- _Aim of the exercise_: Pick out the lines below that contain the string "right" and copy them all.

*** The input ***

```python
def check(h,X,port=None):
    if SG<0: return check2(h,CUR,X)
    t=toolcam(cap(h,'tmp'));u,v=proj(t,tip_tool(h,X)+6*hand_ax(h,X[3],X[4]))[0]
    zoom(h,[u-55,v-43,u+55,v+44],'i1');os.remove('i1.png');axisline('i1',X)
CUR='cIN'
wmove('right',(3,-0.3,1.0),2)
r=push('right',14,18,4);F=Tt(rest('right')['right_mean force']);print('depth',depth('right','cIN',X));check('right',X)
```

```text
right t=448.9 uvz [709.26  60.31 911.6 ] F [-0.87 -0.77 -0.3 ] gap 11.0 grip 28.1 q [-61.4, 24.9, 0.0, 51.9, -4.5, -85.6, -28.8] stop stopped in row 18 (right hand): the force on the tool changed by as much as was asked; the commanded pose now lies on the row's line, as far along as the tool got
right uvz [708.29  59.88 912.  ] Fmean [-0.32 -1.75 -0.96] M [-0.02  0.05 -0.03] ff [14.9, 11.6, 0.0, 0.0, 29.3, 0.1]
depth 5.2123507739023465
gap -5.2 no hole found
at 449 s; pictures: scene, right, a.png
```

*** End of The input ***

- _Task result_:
wmove('right',(3,-0.3,1.0),2)
r=push('right',14,18,4);F=Tt(rest('right')['right_mean force']);print('depth',depth('right','cIN',X));check('right',X)
right t=448.9 uvz [709.26  60.31 911.6 ] F [-0.87 -0.77 -0.3 ] gap 11.0 grip 28.1 q [-61.4, 24.9, 0.0, 51.9, -4.5, -85.6, -28.8] stop stopped in row 18 (right hand): the force on the tool changed by as much as was asked; the commanded pose now lies on the row's line, as far along as the tool got
right uvz [708.29  59.88 912.  ] Fmean [-0.32 -1.75 -0.96] M [-0.02  0.05 -0.03] ff [14.9, 11.6, 0.0, 0.0, 29.3, 0.1]
at 449 s; pictures: scene, right, a.png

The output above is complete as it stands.